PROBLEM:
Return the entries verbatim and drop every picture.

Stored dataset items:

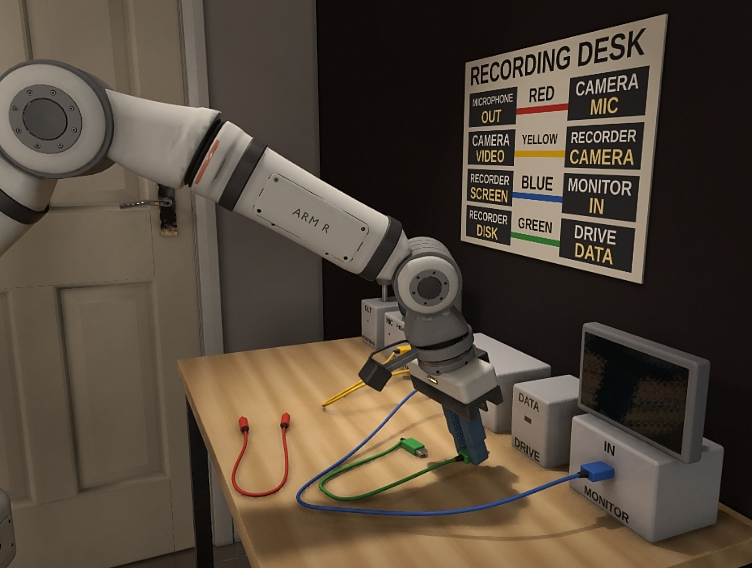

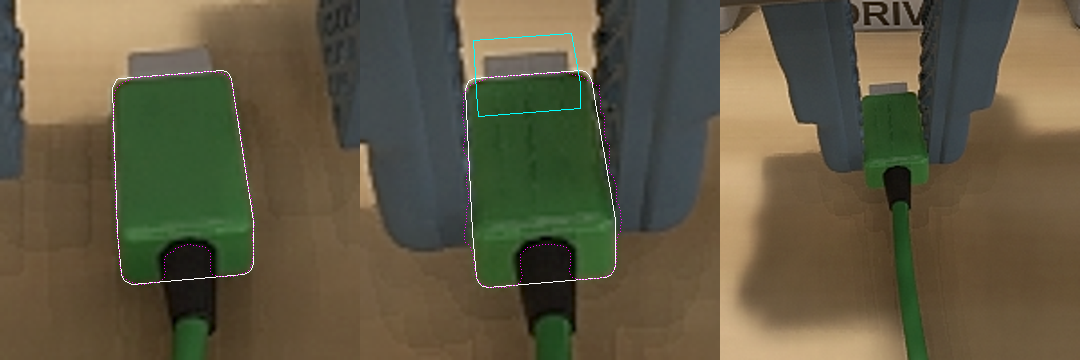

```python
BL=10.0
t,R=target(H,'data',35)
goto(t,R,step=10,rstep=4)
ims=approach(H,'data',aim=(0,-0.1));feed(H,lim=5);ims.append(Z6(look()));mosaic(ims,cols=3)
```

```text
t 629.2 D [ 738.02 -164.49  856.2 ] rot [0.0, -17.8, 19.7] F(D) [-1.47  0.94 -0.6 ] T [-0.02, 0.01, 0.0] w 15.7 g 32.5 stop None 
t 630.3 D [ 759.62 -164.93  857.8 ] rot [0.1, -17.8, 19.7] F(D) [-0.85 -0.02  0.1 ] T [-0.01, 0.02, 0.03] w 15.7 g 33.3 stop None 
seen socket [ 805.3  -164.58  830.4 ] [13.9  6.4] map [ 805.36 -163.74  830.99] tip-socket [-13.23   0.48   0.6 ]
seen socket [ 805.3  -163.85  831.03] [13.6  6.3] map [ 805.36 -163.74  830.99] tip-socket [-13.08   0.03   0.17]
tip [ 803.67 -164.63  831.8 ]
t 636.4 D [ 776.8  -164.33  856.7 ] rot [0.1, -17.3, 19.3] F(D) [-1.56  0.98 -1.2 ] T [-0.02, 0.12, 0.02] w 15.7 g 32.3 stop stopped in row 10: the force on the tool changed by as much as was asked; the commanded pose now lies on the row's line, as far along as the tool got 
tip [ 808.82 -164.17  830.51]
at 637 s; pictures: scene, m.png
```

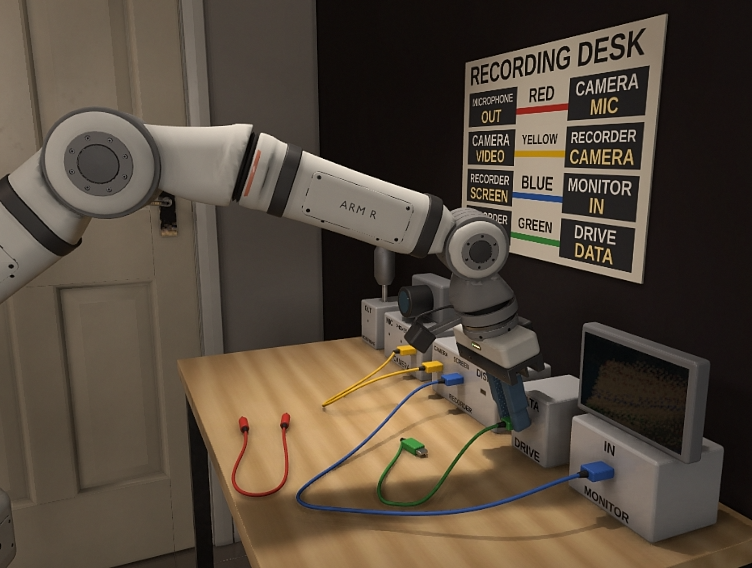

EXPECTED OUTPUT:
```python
BL=10.0
t,R=target(H,'data',35)
goto(t,R,step=10,rstep=4)
ims=approach(H,'data',aim=(0,-0.1));feed(H,lim=5);ims.append(Z6(look()));mosaic(ims,cols=3)
```

```text
t 629.2 D [ 738.02 -164.49  856.2 ] rot [0.0, -17.8, 19.7] F(D) [-1.47  0.94 -0.6 ] T [-0.02, 0.01, 0.0] w 15.7 g 32.5 stop None 
t 630.3 D [ 759.62 -164.93  857.8 ] rot [0.1, -17.8, 19.7] F(D) [-0.85 -0.02  0.1 ] T [-0.01, 0.02, 0.03] w 15.7 g 33.3 stop None 
seen socket [ 805.3  -164.58  830.4 ] [13.9  6.4] map [ 805.36 -163.74  830.99] tip-socket [-13.23   0.48   0.6 ]
seen socket [ 805.3  -163.85  831.03] [13.6  6.3] map [ 805.36 -163.74  830.99] tip-socket [-13.08   0.03   0.17]
tip [ 803.67 -164.63  831.8 ]
t 636.4 D [ 776.8  -164.33  856.7 ] rot [0.1, -17.3, 19.3] F(D) [-1.56  0.98 -1.2 ] T [-0.02, 0.12, 0.02] w 15.7 g 32.3 stop stopped in row 10: the force on the tool changed by as much as was asked; the commanded pose now lies on the row's line, as far along as the tool got 
tip [ 808.82 -164.17  830.51]
at 637 s; pictures: scene, m.png
```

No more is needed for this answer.